Da quando esistono i dischi pop esiste la piaga, perché spesso si è trattato di una piaga, del disco latino. Artisti che non hanno nulla a che fare con la cultura e la musica sudamericane si lanciano in spericolate riletture latineggianti del loro repertorio. Molto spesso a fare da volano a queste operazioni c’è un nuovo ballo: negli anni venti il tango e l’habanera, la rhumba negli anni trenta, il samba e la conga negli anni quaranta (il Tico tico di Carmen Miranda che si ballava in fila, tipo trenino), il mambo negli anni cinquanta via via fino alla mania della bossa nova negli anni sessanta e della salsa negli anni settanta. Ed è un filo ininterrotto che ci porta fino alle hit estive italiane di oggi che scimmiottano il reggaeton o la cumbia.

Con lo sviluppo del long playing, a partire dagli anni quaranta, il mercato si è aperto a ogni tipo di concept album, dall’album live (registrato dal vivo in più serate in un locale), alle raccolte dedicate a un solo autore, ai dischi a tema, fino ai dischi internazionali, in cui interpreti famosi cantavano, spesso maldestramente, in italiano, francese o spagnolo. Il disco latino, particolarmente in auge sul finire degli anni cinquanta, può essere considerato un sottoinsieme del disco internazionale. Nel 1960, Peggy Lee, insieme a Frank Sinatra la grande pioniera del pop come lo intendiamo oggi, incide un album di grande successo intitolato Latin ala Lee! (Broadway hits styled with an afrocuban beat) - ovvero grandi successi di Broadway eseguiti su ritmi afrocubani. È la pietra filosofale del successo pop: canzoni già molto amate dal pubblico vengono riarrangiate, accelerate e accompagnate da orchestre cubane, con cori in spagnolo e assoli di conga e marimba. A un’interprete abile come Peggy Lee non rimane che accentuare il suo già notevole sex appeal con la scusa del “selvaggio ritmo latino”. Dal 1960 in poi chiunque fa musica è costretto a uscire con un album in stile cubano, e tra tutti i balli che arrivano dalle isole il più popolare, negli Stati Uniti come in Europa, è il cha cha cha. Il nuovo ritmo, a cui è associato un ballo abbastanza facile da imparare, è una derivazione dei primi anni cinquanta del danzón-mambo cubano e viene suonato dai charanga, tipiche orchestrine cubane formate da flauto, archi, contrabbasso, pianoforte e percussioni.

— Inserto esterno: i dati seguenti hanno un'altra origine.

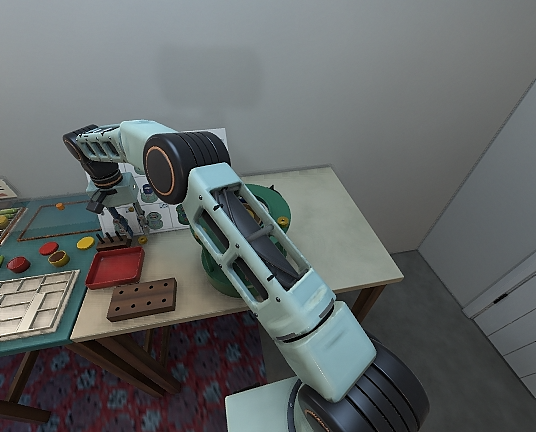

Quando la cantante e attrice afroamericana Della Reese (Delloreese Patricia Early, 1931-2017) decide, nel 1960, d’incidere un album di standard a ritmo di cha cha cha l’idea non è particolarmente nuova. Quello che rende Della Della cha cha cha, arrangiato dal quasi sconosciuto O.G. Masingill, un album memorabile è la scelta particolarmente felice del repertorio e la debordante personalità dell’interprete.

Nata a Detroit nel 1931, Della Reese comincia la sua carriera come cantante gospel, scoperta dalla grande Mahalia Jackson. Presto però si stacca dalla chiesa e intraprende una fortunata carriera nella musica secolare, ispirata in particolare dallo stile di Dinah Washington. I suoi album degli anni cinquanta svelano un’interprete matura e misurata, dal timbro e dallo stile assolutamente inconfondibili. A tutt’oggi è sorprendente come Della Reese non sia mai ricordata tra le grandi del jazz vocale, insieme a Billie Holiday, Ella Fitzgerald e Sarah Vaughan. Reese è anche capace di evolversi: nei primi anni sessanta è la prima donna di spettacolo nera a condurre un programma in tv e per tutti gli anni settanta e ottanta è una celebrità televisiva. Nella vita ha fatto tutto: dal doppiaggio nei cartoni animati di Scooby Doo, a Harlem nights con Eddie Murphy, fino a essere ordinata sacerdote, nei primi anni ottanta, con il titolo di Reverenda Della Reese Lett.

Reese nel 1960 è all’apice della sua fama e della sua bellezza: non è solo una cantante eccellente, ha anche una figura e un aplomb paragonabili a quello delle pochissime star afroamericane che, prima di lei, sono state capaci d’intaccare il mainstream bianco, gente come Lena Horne o Dorothy Dandridge. Della Della cha cha cha dunque è un lavoro eccezionale, anche se non certo il migliore della sua discografia, perché è in egual misura una grande prova di cantante e una grande prova di attrice. Il cha cha cha è una scusa per svelare, canzone dopo canzone, un suo nuovo personaggio: una provocante signora che ha già molto vissuto e che condivide con il pubblico una sua disincantata visone del mondo. Tutto al ritmo indiavolato della danza esotica del momento, che le permette di togliersi le scarpe e liberarsi per un momento dalle costrizioni del bon ton.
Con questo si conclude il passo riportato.